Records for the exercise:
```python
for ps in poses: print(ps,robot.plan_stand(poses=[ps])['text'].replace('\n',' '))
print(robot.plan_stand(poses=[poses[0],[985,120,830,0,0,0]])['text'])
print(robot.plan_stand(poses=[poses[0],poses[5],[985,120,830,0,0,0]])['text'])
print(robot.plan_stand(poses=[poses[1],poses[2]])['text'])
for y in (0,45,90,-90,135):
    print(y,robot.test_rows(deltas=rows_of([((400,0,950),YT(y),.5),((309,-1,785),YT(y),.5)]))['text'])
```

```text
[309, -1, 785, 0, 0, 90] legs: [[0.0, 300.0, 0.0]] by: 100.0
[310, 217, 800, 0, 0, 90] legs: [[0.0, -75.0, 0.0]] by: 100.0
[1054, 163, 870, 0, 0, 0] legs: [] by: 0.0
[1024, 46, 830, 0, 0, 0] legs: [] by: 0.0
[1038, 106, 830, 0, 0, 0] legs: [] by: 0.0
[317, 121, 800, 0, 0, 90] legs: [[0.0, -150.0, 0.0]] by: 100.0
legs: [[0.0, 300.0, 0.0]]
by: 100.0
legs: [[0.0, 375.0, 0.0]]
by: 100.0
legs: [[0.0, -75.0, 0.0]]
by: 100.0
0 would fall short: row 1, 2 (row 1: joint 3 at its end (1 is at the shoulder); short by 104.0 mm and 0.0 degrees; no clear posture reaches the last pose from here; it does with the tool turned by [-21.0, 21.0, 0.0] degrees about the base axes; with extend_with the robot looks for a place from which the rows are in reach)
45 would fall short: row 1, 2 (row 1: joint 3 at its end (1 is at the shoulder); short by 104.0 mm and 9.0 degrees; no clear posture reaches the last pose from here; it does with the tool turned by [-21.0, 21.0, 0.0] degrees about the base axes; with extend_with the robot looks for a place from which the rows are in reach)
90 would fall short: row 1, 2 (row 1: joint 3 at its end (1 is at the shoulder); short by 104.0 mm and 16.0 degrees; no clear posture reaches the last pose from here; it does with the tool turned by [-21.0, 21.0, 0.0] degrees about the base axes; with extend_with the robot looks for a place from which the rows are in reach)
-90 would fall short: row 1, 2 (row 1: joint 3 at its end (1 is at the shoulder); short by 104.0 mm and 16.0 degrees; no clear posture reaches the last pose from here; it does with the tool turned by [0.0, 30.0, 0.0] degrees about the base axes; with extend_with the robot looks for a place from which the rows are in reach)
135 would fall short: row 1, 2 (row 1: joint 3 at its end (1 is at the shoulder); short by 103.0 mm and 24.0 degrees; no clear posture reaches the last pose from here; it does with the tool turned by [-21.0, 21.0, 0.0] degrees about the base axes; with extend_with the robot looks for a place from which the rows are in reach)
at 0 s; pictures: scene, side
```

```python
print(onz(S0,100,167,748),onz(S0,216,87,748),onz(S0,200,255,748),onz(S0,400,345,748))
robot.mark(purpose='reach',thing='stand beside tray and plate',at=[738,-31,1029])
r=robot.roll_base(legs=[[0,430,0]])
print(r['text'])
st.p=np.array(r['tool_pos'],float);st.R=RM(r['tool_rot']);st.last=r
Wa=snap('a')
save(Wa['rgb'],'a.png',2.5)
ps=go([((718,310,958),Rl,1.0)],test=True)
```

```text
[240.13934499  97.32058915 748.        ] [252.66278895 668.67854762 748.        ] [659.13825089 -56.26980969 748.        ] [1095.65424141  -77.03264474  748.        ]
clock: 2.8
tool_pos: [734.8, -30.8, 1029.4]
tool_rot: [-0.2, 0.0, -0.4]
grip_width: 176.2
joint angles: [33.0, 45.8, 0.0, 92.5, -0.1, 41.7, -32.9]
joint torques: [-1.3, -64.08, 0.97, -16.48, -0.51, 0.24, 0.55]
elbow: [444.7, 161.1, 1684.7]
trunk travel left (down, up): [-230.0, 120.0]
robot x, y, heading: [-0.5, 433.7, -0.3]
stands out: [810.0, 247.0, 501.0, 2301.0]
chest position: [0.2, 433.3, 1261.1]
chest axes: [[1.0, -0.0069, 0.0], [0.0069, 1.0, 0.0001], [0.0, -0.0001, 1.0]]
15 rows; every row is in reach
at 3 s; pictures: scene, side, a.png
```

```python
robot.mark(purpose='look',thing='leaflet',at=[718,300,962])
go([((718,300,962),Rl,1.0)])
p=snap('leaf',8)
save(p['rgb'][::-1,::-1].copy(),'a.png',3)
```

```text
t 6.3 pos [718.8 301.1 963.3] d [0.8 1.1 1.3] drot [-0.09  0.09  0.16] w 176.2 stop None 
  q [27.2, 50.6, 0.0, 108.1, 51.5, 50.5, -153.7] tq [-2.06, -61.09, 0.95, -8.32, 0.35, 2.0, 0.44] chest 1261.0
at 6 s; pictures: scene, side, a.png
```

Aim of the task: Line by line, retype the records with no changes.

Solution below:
```python
for ps in poses: print(ps,robot.plan_stand(poses=[ps])['text'].replace('\n',' '))
print(robot.plan_stand(poses=[poses[0],[985,120,830,0,0,0]])['text'])
print(robot.plan_stand(poses=[poses[0],poses[5],[985,120,830,0,0,0]])['text'])
print(robot.plan_stand(poses=[poses[1],poses[2]])['text'])
for y in (0,45,90,-90,135):
    print(y,robot.test_rows(deltas=rows_of([((400,0,950),YT(y),.5),((309,-1,785),YT(y),.5)]))['text'])
```

```text
[309, -1, 785, 0, 0, 90] legs: [[0.0, 300.0, 0.0]] by: 100.0
[310, 217, 800, 0, 0, 90] legs: [[0.0, -75.0, 0.0]] by: 100.0
[1054, 163, 870, 0, 0, 0] legs: [] by: 0.0
[1024, 46, 830, 0, 0, 0] legs: [] by: 0.0
[1038, 106, 830, 0, 0, 0] legs: [] by: 0.0
[317, 121, 800, 0, 0, 90] legs: [[0.0, -150.0, 0.0]] by: 100.0
legs: [[0.0, 300.0, 0.0]]
by: 100.0
legs: [[0.0, 375.0, 0.0]]
by: 100.0
legs: [[0.0, -75.0, 0.0]]
by: 100.0
0 would fall short: row 1, 2 (row 1: joint 3 at its end (1 is at the shoulder); short by 104.0 mm and 0.0 degrees; no clear posture reaches the last pose from here; it does with the tool turned by [-21.0, 21.0, 0.0] degrees about the base axes; with extend_with the robot looks for a place from which the rows are in reach)
45 would fall short: row 1, 2 (row 1: joint 3 at its end (1 is at the shoulder); short by 104.0 mm and 9.0 degrees; no clear posture reaches the last pose from here; it does with the tool turned by [-21.0, 21.0, 0.0] degrees about the base axes; with extend_with the robot looks for a place from which the rows are in reach)
90 would fall short: row 1, 2 (row 1: joint 3 at its end (1 is at the shoulder); short by 104.0 mm and 16.0 degrees; no clear posture reaches the last pose from here; it does with the tool turned by [-21.0, 21.0, 0.0] degrees about the base axes; with extend_with the robot looks for a place from which the rows are in reach)
-90 would fall short: row 1, 2 (row 1: joint 3 at its end (1 is at the shoulder); short by 104.0 mm and 16.0 degrees; no clear posture reaches the last pose from here; it does with the tool turned by [0.0, 30.0, 0.0] degrees about the base axes; with extend_with the robot looks for a place from which the rows are in reach)
135 would fall short: row 1, 2 (row 1: joint 3 at its end (1 is at the shoulder); short by 103.0 mm and 24.0 degrees; no clear posture reaches the last pose from here; it does with the tool turned by [-21.0, 21.0, 0.0] degrees about the base axes; with extend_with the robot looks for a place from which the rows are in reach)
at 0 s; pictures: scene, side
```

```python
print(onz(S0,100,167,748),onz(S0,216,87,748),onz(S0,200,255,748),onz(S0,400,345,748))
robot.mark(purpose='reach',thing='stand beside tray and plate',at=[738,-31,1029])
r=robot.roll_base(legs=[[0,430,0]])
print(r['text'])
st.p=np.array(r['tool_pos'],float);st.R=RM(r['tool_rot']);st.last=r
Wa=snap('a')
save(Wa['rgb'],'a.png',2.5)
ps=go([((718,310,958),Rl,1.0)],test=True)
```

```text
[240.13934499  97.32058915 748.        ] [252.66278895 668.67854762 748.        ] [659.13825089 -56.26980969 748.        ] [1095.65424141  -77.03264474  748.        ]
clock: 2.8
tool_pos: [734.8, -30.8, 1029.4]
tool_rot: [-0.2, 0.0, -0.4]
grip_width: 176.2
joint angles: [33.0, 45.8, 0.0, 92.5, -0.1, 41.7, -32.9]
joint torques: [-1.3, -64.08, 0.97, -16.48, -0.51, 0.24, 0.55]
elbow: [444.7, 161.1, 1684.7]
trunk travel left (down, up): [-230.0, 120.0]
robot x, y, heading: [-0.5, 433.7, -0.3]
stands out: [810.0, 247.0, 501.0, 2301.0]
chest position: [0.2, 433.3, 1261.1]
chest axes: [[1.0, -0.0069, 0.0], [0.0069, 1.0, 0.0001], [0.0, -0.0001, 1.0]]
15 rows; every row is in reach
at 3 s; pictures: scene, side, a.png
```

```python
robot.mark(purpose='look',thing='leaflet',at=[718,300,962])
go([((718,300,962),Rl,1.0)])
p=snap('leaf',8)
save(p['rgb'][::-1,::-1].copy(),'a.png',3)
```

```text
t 6.3 pos [718.8 301.1 963.3] d [0.8 1.1 1.3] drot [-0.09  0.09  0.16] w 176.2 stop None 
  q [27.2, 50.6, 0.0, 108.1, 51.5, 50.5, -153.7] tq [-2.06, -61.09, 0.95, -8.32, 0.35, 2.0, 0.44] chest 1261.0
at 6 s; pictures: scene, side, a.png
```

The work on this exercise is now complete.